Figure 4. Investigating the mechanisms of response to Anti-PD1 therapy in BCC patients using TCRclub.

(A) UMAP plots of T cells colored according to the original cell-type labels. The upper plot displays the original labels prior to applying TCRclub, while the lower plot shows the re-assigned labels after the TCRclub application. (B) UMAP plots of T cells colored according to the cell-type labels before and after applying TCRclub. The upper plot depicts the original Respost-PD1 labels before the TCRclub application, while the lower plot highlights the re-assigned Respost-PD1 cells in red after the TCRclub application. (C) UMAP plots of T cells colored according to the cell-type labels before and after applying TCRclub. The upper plot shows the original Nonpost-PD1 labels before the TCRclub application, while the lower plot highlights the re-assigned NonPost-PD1 cells in red after the TCRclub application. (A–C) share the same legend. (D) Heatmap illustrating the DEGs discovered by analyzing the post-PD1 T cells related to the pre-PD1 T cells in responders. The top 25 genes with the highest p values are depicted. (E, F), Sankey plot (E) and Bubble plot (F) presenting the pathway enrichment analysis for the DEGs identified in the Respost-PD1 T cells related to the Respre-PD1 T cells (Respost-PD1 T cells, n = 671; Nonpost-PD1 T cells, n = 450). Seven enriched pathways, sorted based on the −log10 p values, along with their associated DEGs in (D), are displayed. The p values were generated from the two-sided Wilcoxon rank-sum test.

Figure 5. TCRclub characterizes antigen-specific T-cell response and gene patterns in COVID-19 patients.

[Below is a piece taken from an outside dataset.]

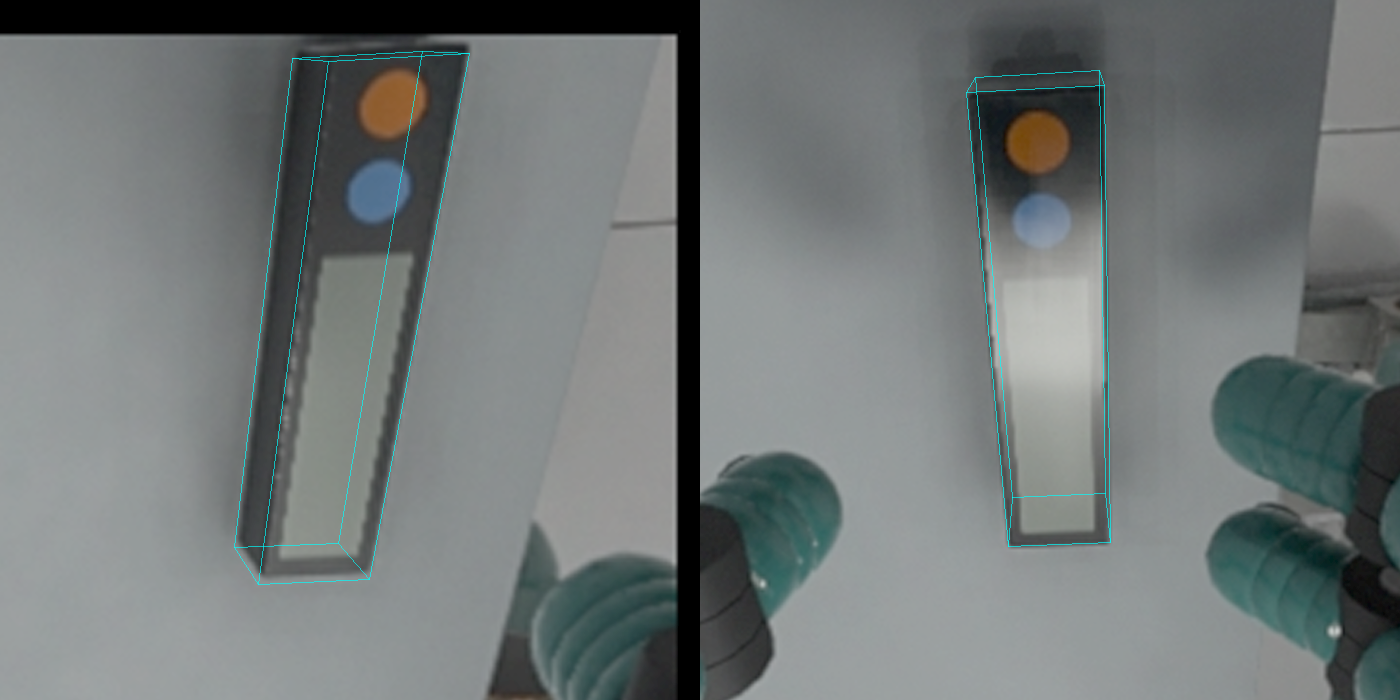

(A, B) Percentage of T cells specific to SARS-CoV-2 across different severity levels (A) and age groups (B). Number of samples: AS, n = 5; Moderate, n = 13; Severe, n = 11; SR, n = 12; Age <60, n = 20; Age >60, n = 21. The p values were generated from the one-sided Mann–Whitney U-test. (C, D) Correlation of the usage of various V genes (C) and J genes (D) between different severity levels for different antigens. MG denotes membrane glycoprotein. NP denotes nucleocapsid phosphoprotein, and SG represents surface glycoprotein. (E) Most frequent V-J gene pairs for T cells specific to ORF1ab in different severity levels. (F, G) Percentage of T-cell clubs specific to ORF1ab (F) and surface glycoprotein (G) among patients with different severity levels. Number of samples: AS, n = 4; Moderate, n = 11; Severe, n = 10; SR, n = 12 (F) and AS, n = 2; Moderate, n = 10; Severe, n = 6; SR, n = 10 (G). The p values were generated from the one-sided Mann–Whitney U-test. (H, I) Volcano plots of DGEs for T-cell clubs specific to ORF1ab (H) and surface glycoprotein (I) in severe patients, compared with AS and moderate patients. The p values were generated from the two-sided Wilcoxon rank-sum test. Number of cells: AS and moderate, n = 1291; Severe, n = 1318 (H); AS and moderate, n = 802; Severe, n = 457 (I). Data information: For boxplots in (A, B, F, G), The central band represents the median. The lower and upper hinges represent the first and third quartiles, respectively. Whiskers are drawn to the farthest datapoint within ±1.5 × IQR from the nearest hinge.